Multidimensional Signal Processing The most common example
of multidimensional signals are actually ordinary digital images. A 512×512
grayscale image can be represented by a 512×512 matrix with integer values
representing intensity. Signals can be multidimensional in another sense,
however. In an RGB colour image, each pixel contains three elements, One value
for red, green and blue respectively, and is essentially a vector field. This
signal has outer dimensionality 2 and
inner dimensionality 3. The outer dimensions can
be e.g. spatial or temporal. An image sequence (movie) for instance has two
spatial dimensions and one temporal. This has implications on the expected
spectrum and, if the sequences are captured and processed in real time,
causality of the filters along the temporal dimension. In a stored image
sequence, temporal dimensions can usually be treated as spatial in terms of
causality and the sequence can be viewed as a volume. In health care several
imaging modalities are used to generate 3-D signals.
Fast
Filtering Design of fast
multidimensional filters has been subject to research at least since 1971.

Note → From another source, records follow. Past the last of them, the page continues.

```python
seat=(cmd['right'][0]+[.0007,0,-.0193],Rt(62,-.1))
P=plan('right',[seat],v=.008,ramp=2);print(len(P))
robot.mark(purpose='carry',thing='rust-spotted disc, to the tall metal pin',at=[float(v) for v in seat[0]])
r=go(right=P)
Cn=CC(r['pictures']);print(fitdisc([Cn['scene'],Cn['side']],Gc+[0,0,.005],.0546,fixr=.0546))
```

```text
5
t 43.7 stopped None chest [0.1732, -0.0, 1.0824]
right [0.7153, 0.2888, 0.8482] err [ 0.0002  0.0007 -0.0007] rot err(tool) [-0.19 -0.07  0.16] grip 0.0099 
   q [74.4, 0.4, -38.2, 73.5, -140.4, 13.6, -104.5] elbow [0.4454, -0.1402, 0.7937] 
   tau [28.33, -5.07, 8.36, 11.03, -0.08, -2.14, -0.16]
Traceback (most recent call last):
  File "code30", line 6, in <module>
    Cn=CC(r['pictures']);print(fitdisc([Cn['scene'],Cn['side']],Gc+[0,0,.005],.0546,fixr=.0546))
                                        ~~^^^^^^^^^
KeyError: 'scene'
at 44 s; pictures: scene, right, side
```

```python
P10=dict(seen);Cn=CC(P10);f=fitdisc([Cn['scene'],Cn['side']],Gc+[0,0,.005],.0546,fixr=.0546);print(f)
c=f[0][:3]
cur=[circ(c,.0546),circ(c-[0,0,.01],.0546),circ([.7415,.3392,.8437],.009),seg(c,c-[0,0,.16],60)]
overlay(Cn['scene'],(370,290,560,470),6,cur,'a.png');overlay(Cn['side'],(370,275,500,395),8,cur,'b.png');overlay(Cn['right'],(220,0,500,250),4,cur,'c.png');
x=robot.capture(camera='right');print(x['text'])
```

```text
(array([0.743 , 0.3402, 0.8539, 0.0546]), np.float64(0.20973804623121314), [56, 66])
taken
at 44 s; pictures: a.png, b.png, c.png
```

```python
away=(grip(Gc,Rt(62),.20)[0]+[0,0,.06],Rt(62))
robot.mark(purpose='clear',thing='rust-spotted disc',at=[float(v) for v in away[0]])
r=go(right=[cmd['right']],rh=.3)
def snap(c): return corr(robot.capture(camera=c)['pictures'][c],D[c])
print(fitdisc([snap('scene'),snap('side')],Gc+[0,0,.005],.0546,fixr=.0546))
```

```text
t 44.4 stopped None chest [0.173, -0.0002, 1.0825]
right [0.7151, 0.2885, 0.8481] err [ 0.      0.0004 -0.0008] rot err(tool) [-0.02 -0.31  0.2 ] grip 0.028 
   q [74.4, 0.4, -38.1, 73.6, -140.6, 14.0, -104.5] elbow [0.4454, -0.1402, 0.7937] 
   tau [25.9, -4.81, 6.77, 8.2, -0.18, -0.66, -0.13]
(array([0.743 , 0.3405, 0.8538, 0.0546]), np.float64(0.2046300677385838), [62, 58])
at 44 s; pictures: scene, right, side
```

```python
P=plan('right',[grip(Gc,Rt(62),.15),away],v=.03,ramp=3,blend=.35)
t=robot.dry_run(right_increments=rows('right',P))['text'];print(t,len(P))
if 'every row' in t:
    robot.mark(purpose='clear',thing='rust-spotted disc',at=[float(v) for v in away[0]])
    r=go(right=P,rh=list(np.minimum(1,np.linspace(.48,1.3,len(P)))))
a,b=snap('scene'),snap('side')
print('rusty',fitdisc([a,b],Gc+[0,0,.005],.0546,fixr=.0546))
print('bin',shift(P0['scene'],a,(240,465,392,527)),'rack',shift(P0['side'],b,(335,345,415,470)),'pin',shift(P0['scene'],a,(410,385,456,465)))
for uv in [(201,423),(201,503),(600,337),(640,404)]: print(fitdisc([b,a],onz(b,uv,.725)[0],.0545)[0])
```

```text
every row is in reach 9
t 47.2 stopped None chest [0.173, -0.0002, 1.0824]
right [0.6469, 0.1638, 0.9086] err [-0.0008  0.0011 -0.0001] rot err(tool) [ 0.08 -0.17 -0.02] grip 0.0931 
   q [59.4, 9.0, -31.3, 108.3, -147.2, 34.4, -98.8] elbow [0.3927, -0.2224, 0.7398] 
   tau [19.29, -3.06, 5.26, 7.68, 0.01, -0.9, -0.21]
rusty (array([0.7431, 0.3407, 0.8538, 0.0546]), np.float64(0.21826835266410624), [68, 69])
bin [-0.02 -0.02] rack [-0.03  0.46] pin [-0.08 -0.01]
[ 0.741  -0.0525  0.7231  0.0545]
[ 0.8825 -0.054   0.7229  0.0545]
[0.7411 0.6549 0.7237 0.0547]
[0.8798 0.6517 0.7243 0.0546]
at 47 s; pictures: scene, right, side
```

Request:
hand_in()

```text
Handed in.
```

Although computers have developed tremendously since, filtering of large
multidimensional signals is still very time-consuming and more efficient filter
implementations are called for. Usually methods for fast filtering are based on
applying a sequence of filters of lower dimensionality, e.g. by making a
low-rank approximation. Filter networks is a method to design fast multidimensional
filters by decomposing multiple filters into simpler filter components in which
coefficients are allowed to be sparsely scattered. Up until now,
coefficient placement has been done by hand, a procedure which can be
time-consuming and difficult for larger filter network implementations and
require a large amount of experience in design and implementation of filters
and filter networks.
Genetic Algorithms
Genetic algorithms is an optimization method inspired by evolution in biological systems. They are an abstract model of sexual reproduction within a population of a species where the genetic material is modeled by some data structure, most often a string of symbols. This can be compared to DNA which can be seen as two coupled strings of symbols from a four letter alphabet. The use of a two-string representation (or diploid encodings) as in DNA is possible, but most often only one string (or haploid encoding) is used. Within the population, fit individuals survive to reproduce and their genetic material is recombined to new individuals. New genetic material is introduced through mutations and through this process sucessively better and better individuals of the species are bred.
In nature, evolution can
be seen as responsible for the evolution of hardware. Bodies of animals get
better and better adapted to the environment through this process and our
brains are also the product of evolution. This adaptation can be seen as a
learning across generations and is a very slow process often requiring several
million years to produce any discernible effects. A natural question is how
such a process can be used to evolve solutions in a computer in reasonable time. The answer is in the time it takes to evaluate if an individual is fit for
reproduction or not. In nature, this evaluation is performed by the surrounding
environment and is often a process of
several years. In computers, this task is performed by a fitness function
taking the role of the environment and this evaluation is often performed in a
matter of seconds. Therefore many more generations can pass and a good solution
can evolve in reasonable time.
Aims of this Study
The aim of this study is to investigate if genetic algorithms can be used to place coefficients in filter networks. This is done by developing a method of applying genetic algorithms to the design of filter networks and this method is tested on a number of examples. Results will also be analysed to see if any guidelines for design of filter networks can be found.